Open session: Papers invited on all aspects of art and architecture produced in Spain, France, England, and the rest of Northern Europe in the Renaissance and Baroque periods.
Chair: Henry Luttikhuizen, lutt@calvin.edu, Calvin College

Italian Baroque Art

Open session: Papers invited on all aspects of Baroque art and architecture in Italy.
Chair: Gustav Medicus, gmedicus@kent.edu, Kent State University

Global Connections in Nineteenth-Century Art

The global reach of western nations extended to almost every continent by the end of the nineteenth century. The British Empire ruled in India, Australia, and parts of Africa and North America. They dominated trade with China and influenced political decisions in the Islamic Middle East. The French held Indochina and much of West Africa. The Dutch maintained their presence in Indonesia, Africa and parts of Central and South America. The Spanish continued to have profound influence in the Americas. The Portuguese held tightly to outposts in India and China. The United States “opened” Japan to western contact. This panel invites papers that explore the results of these international connections in nineteenth-century art. The myriad possible subjects could include stylistic exchanges, exhibitions, archeological discoveries, ideological clashes or acceptances, fantasy images of the “other,” misunderstandings, biases, business-driven art forms, and patronage. Or, a paper could deal with why global issues or new styles were ignored.
Chair: Nancy Wilkinson, nancy.wilkinson@okstate.edu, Oklahoma State University.

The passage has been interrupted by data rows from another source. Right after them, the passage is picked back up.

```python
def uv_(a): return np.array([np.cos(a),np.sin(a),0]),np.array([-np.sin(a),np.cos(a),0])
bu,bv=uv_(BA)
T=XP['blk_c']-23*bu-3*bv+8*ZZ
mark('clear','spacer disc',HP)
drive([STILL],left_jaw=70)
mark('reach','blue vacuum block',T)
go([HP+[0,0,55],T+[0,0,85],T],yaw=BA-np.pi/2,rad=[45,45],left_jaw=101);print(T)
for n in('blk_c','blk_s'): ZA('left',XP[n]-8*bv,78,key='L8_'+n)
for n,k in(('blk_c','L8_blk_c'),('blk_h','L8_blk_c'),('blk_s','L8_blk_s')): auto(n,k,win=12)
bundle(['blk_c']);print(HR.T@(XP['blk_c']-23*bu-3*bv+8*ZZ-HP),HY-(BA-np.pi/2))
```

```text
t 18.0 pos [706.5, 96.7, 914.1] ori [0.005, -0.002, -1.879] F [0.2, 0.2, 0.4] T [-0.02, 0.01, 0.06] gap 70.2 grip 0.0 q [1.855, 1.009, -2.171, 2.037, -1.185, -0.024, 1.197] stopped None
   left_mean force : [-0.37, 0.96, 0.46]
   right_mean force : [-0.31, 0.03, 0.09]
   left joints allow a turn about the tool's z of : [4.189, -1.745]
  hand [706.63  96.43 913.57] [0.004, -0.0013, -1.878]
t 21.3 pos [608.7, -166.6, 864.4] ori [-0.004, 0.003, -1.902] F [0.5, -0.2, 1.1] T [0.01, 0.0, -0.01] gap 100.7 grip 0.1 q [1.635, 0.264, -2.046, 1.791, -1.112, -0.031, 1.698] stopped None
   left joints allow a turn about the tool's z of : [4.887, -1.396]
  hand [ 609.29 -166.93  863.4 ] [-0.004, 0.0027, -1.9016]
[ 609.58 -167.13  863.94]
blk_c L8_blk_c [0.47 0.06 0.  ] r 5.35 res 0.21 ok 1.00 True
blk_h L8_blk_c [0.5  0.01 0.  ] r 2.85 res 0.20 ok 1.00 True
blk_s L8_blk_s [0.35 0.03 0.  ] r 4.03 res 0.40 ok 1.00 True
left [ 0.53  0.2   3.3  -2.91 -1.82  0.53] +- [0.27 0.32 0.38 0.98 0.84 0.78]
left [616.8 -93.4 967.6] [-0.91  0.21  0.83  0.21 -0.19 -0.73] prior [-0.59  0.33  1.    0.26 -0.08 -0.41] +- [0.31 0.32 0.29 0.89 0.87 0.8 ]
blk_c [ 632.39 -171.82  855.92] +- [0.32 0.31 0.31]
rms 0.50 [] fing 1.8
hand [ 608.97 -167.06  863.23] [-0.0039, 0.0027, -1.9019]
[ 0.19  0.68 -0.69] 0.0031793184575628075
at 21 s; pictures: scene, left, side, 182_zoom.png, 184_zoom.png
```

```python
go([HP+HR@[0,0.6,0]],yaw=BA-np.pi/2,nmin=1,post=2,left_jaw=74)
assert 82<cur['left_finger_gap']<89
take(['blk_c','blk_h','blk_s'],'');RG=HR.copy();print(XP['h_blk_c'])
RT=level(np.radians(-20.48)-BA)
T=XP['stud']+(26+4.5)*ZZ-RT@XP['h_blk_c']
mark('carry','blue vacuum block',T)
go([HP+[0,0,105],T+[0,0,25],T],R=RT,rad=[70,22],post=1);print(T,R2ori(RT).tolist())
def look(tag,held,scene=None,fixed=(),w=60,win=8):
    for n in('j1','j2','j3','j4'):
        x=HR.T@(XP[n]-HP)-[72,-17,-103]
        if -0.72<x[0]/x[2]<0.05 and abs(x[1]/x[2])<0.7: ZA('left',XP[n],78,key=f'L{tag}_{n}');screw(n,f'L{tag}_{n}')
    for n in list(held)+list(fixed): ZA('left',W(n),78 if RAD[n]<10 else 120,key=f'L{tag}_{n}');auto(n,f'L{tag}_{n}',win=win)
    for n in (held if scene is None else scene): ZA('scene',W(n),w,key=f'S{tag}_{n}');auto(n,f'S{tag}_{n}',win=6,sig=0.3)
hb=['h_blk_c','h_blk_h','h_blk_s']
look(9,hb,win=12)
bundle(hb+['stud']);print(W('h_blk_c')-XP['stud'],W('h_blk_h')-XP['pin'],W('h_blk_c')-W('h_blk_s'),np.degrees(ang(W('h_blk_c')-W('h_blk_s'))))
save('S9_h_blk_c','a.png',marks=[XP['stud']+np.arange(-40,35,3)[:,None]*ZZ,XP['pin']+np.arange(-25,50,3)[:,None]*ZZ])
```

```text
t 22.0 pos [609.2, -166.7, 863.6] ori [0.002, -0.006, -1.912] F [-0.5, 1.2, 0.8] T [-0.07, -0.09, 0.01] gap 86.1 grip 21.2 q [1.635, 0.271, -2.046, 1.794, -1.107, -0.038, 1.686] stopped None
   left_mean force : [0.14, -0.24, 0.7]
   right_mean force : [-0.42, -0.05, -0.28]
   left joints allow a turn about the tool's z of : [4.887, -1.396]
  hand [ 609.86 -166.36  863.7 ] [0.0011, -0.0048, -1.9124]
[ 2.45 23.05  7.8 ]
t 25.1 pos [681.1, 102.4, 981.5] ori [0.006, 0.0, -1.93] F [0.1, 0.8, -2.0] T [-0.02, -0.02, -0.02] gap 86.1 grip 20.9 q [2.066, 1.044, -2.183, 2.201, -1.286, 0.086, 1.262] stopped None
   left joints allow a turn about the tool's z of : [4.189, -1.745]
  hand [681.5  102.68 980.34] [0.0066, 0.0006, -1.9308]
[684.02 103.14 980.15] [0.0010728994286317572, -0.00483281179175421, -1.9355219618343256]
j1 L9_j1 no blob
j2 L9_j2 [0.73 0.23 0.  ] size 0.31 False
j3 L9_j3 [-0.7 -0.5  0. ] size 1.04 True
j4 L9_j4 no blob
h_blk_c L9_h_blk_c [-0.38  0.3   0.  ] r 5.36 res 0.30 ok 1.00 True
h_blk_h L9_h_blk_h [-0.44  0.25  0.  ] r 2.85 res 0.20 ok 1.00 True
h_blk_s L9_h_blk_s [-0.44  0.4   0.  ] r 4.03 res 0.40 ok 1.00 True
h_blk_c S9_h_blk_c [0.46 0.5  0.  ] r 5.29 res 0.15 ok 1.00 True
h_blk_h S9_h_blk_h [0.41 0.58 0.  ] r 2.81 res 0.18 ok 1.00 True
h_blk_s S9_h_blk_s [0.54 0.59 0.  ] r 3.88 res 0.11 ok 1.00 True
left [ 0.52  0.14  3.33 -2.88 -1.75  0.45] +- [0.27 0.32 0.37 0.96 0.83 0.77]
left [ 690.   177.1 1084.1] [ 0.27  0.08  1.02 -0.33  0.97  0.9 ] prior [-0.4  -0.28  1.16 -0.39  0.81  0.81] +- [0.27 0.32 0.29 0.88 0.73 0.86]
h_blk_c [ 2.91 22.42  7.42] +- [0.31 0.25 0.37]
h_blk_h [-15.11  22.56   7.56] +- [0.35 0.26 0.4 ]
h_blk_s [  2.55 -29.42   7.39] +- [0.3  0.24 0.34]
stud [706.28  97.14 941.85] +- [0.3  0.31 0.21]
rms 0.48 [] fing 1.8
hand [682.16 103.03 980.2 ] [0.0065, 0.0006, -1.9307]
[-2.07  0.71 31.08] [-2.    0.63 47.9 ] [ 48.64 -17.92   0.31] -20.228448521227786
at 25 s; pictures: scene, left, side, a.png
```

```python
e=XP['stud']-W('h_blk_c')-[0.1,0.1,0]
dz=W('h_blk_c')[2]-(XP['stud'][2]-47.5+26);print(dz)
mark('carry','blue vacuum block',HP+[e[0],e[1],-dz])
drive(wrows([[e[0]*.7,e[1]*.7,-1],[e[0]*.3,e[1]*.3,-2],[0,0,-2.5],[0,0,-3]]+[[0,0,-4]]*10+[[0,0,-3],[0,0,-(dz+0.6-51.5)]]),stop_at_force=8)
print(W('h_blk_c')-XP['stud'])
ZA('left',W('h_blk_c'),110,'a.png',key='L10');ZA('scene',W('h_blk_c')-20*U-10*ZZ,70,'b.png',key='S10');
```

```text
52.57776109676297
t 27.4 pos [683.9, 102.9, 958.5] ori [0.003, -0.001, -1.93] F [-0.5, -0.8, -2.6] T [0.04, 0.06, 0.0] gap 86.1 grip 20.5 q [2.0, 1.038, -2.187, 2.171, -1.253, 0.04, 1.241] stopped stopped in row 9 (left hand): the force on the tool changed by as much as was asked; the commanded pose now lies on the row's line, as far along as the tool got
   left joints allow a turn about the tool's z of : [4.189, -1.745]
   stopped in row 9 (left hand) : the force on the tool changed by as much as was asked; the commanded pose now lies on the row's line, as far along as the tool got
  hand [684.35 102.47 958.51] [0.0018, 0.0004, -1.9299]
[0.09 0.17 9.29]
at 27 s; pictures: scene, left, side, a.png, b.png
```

The Permeable West: (Im)migrant Encounters and Aesthetic Entanglements in the Visual Culture of the American West

Throughout its history, the American West has been host to visitors, immigrants and migrants from around the world who came to the region for innumerable reasons. All but the first to arrive encountered already-present populations, and the resulting interactions played a vital role in the construction of the American West (in visual, literary and popular culture) as a discursively distinct space in the American ideological landscape. Strikingly, this distinction is not matched by geographical specificity or unity of purpose; the region referred to as “the American West” has always had uncertain and, at times, hotly contested borders. Moreover, there are many competing ideologies of the American West. This panel seeks to explore the permeability of the American West as a site for real and imagined diversities—of population, class, ethnicity, race, national and regional origins, sexuality, aesthetics, etc. Individual papers might discuss the manifestation of those diversities in visual culture in terms of: strategies of representation, reception or audience, tourism and the art market, histories of race and racialization, discourses of nationalism (or anti-nationalism), or other vectors. Papers which address the relationship between constructions of identity and the historical experiences of migration, immigration, and bounding in/of the West will be particularly welcome.
Chair: Louise Siddons, louise.siddons@okstate.edu, Oklahoma State University.

Open Session

Papers that address issues surrounding art of any time-period or geographical region using any methodology are welcome.